I never described why I called this recent series "State Secrets". That's a reference to an old joke about dictatorships:

Another joke is about a student marching down the Avenue of Eternal Peace with a banner saying "Li Peng is a pig"
The student is arrested, tried and sentenced to 20 years.
He complains that illegal protests carry a maximum sentence of five years.
"Yes," replies the judge. "Five years for an illegal protest and 15 for revealing state secrets."

http://www.dcs.shef.ac.uk/~yorick/com334/documents/a1f.txt

That joke really sums it up - for revealing N2H2's censorware blacklist is a pig, I might get a minor penalty for one issue, but 15 years (of litigation) over revealing their state, err, trade secrets.

When I first circumvented the encryption of N2H2's blacklist, I was amazed at how much of it was junk and duplications and obvious errors. Just full of garbage. Logically, what do they care? Who is looking?! They have an incentive to add as much as possible, for PR puffery (a blacklist zillions long). It was very evident that there were silly keywords being used to blacklist sites.

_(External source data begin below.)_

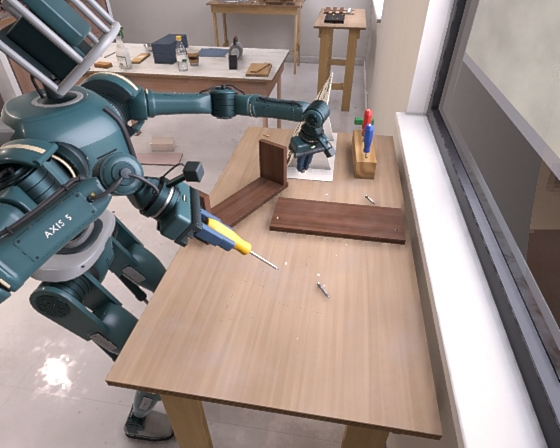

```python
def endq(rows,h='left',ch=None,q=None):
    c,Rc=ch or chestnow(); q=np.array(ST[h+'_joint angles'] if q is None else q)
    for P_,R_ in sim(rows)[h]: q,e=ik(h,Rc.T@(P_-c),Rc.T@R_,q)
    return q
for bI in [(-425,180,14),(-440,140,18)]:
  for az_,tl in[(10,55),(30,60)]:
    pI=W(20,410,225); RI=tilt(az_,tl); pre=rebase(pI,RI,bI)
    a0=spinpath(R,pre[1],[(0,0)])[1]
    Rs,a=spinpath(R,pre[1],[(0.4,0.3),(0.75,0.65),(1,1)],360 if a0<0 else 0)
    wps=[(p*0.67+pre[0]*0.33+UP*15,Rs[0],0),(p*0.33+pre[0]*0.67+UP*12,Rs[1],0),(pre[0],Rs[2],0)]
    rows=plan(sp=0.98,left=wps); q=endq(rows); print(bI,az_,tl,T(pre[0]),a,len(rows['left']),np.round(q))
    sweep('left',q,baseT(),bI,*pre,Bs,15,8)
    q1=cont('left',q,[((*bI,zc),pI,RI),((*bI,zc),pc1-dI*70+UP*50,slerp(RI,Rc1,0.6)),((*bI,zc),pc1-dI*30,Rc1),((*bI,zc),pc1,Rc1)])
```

I wanted to publish these results to coincide with the District Court CIPA trial. But during the expert-witness testimony of the trial, N2H2 went into court with extraordinary legal aggressiveness, to attempt to prevent the court experts from testifying in public about its blacklist (on "trade secret" grounds):

"They say that certain things we talk about them having blocked will show the nature of their software, ..."

(note small world, that quote is from Declan McCullagh's (sigh ...) coverage of the trial)

At roughly the same time (actually a little before, but adding to the legal risk), Michael Sims, the Slashdot "editor" who had domain-hijacked Censorware Project's website, broke trust that had, in earlier times, been placed in him by Censorware Project's main lawyer (James Tyre). As part of the process of obtaining nominations for me for the EFF Pioneer Award, James Tyre had written (with my full consent) a detailed message to Censorware Project members cataloging every censorware decryption I'd done up to that time - names, dates, methods used. This was sensitive legal information, more so for coming from such an unimpeachable source.

Michael Sims publicized this confidential message to the world, including every censorware company which might want to sue me, just when N2H2 was doing its attempts to suppress public testimony (privately, it's a great message, later I put it on my site with others - but there's a time and a place for everything!). If N2H2 was willing to take such legal action involving court experts serving as witnesses in a Federal trial, the risk for a mere programmer in publishing more detailed and revealing work (even a civil-liberties award-winning programmer) was terrifying. The betrayal of confidence was an incredibility vicious and vile action.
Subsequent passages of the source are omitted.